Le Faou et ses maisons à encorbellement L'église classée de Le Faou est remarquable

Le Faou

Le Faou est une petite cité de caractère, dans la rue principale, vous verrez quelques très belles demeures à encorbellement du XVIe siècle. Le Faou doit son riche patrimoine à sa situation exceptionnelle, au fond d’une des nombreuses rias de la rade de Brest. La magnifique église du XVI ème siècle, au fin clocher renaissance est construite face au port. Si vous avez la chance de pouvoir y pénétrer, vous pourrez voir la cuve baptismale du XVI ème siècle, unique en Bretagne par la richesse de sa sculpture.

Port actif de cabotage et de construction navale, ancien relais de poste aux chevaux, station des haras d’Hennebont… Le nom de la cité de Le Faou vient probablement d’un substrat celtique qui a donné le latin Fagus « hêtre » et la forêt du Cranou qui en contient n’est pas loin ! Les années qui suivirent la guerre de 14-18 sonnèrent le déclin de l’activité portuaire avec l’arrivée de l’automobile et le développement des camions. Un chenal permet toujours aux bateaux d’arriver au port

La forêt domaniale du Cranou(650 ha) a été logtemps la pourvoyeuse de bois de l’arsenal de Brest . Elle a été la propriété du roi Louis XIV qui la donna à la Marine de Brest

Les Eaux et Forêts succèdent à cette dernière, en 1829, fournissant le port de Brest jusqu’en 1866. Les appellations changent, la gestion demeure. Depuis 1966, l’O.N.F. remplace les Eaux et Forêts. Intense à la fin du XVIIe siècle, l’exploitation du Cranou répondait à la volonté souveraine d’augmenter sa flotte. La construction navale était rythmée par les conflits.

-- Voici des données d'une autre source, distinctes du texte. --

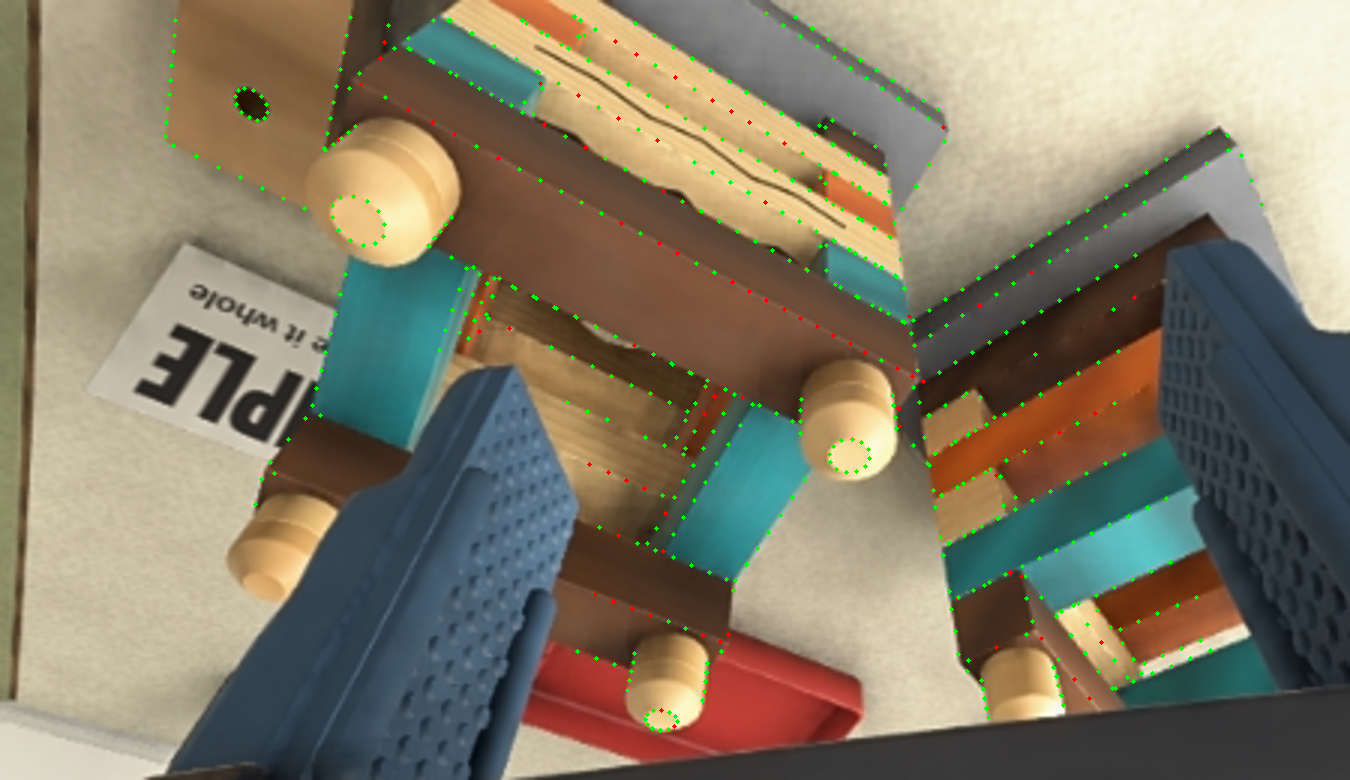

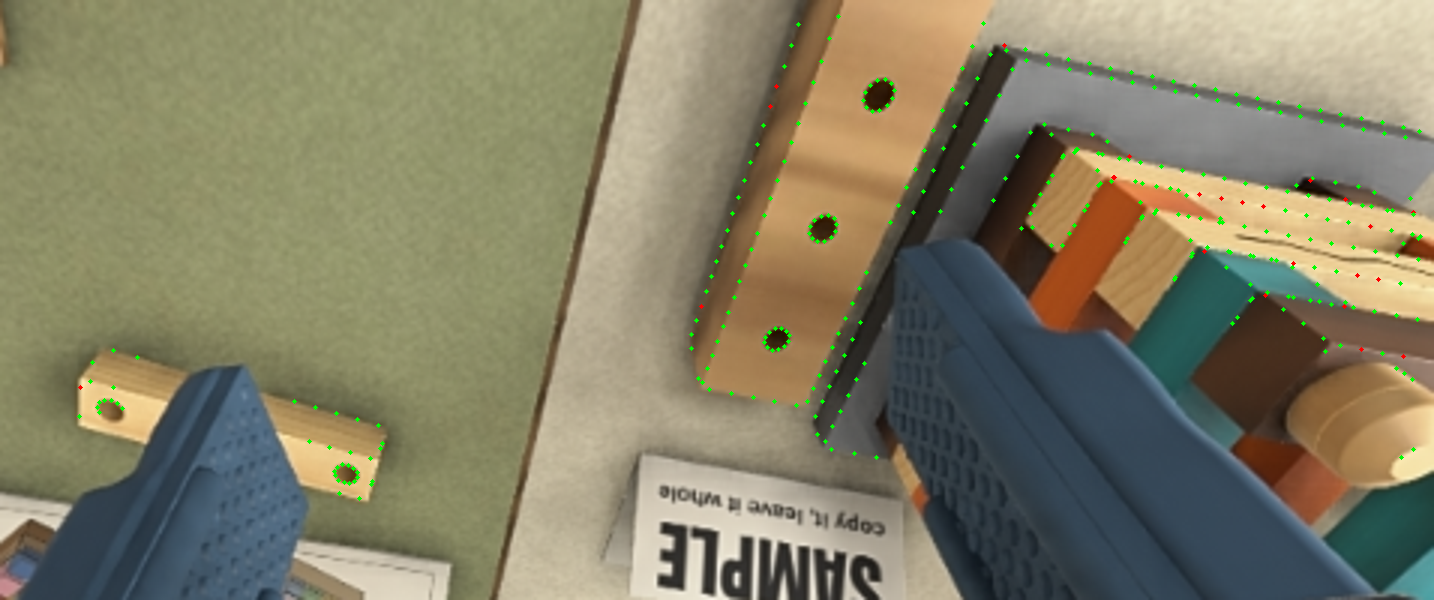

Chaque hiver, des milliers de pieds-cubes étaient transportés jusqu’à la grève du port du Faou, puis chargés sur des gabares et expédiés à Brest dès que les marées le permettaient.

Rumengol est à deux pas de Le Faou)

Près de Le Faou, Rumengol, haut lieu de pèlerinage, son église du XVI siècle est bâtie sur un sanctuaire élevé par le Roi Gradlon et Saint Guénolé sur les restes d’un autel druidique. Le jour de la Trinité et le 15 août, les pardons sont dédiés à la Vierge, Notre-Dame de Tout Remède (Re­med oll). On peut admirer son clocher à la flèche octogonale hardie et gracieuse, et à l’intérieur des retables du XVII siècle.

Rumengol aurait été un centre religieux où affluaient les Occismii, avant la prédication de la foi chrétienne et avant les émigrations bretonnes. Sous les ombrages mystérieux de la forêt du Crannou, on y aurait célébré, à l’époque du solstice d’été, les pratiques druidiques si bien résumées dans les vers de Lucain : «Vous apaisez par des flots de sang humain Teutatès, l’impitoyable : druides, reprenez vos rites barbares, vos sanglants sacrifices. Les bois profonds sont vos asiles». De ces vers du poète latin le cantique si populaire de N. D. de Rumengol, s’est fait l’écho en disant :

Var ar men ruz e skuillet goad,
Hag er C’hrannou e kreiz ar c’hoat,
A zindan derven Teutatès,
Tud veze lazet eb truez.

Sur la pierre rouge, en tuant sans pitié vous apaisez Teutatès au milieu de la forêt du Crannou

Les premiers missionnaires chrétiens n’auraient donc fait que christianiser un mouvement préexistant, en élevant sur un lieu de superstitions païennes une église dédiée à la Trinité et à la Vierge Marie. La célébration du pardon à l’époque de la Trinité est un indice presque certain de son antiquité.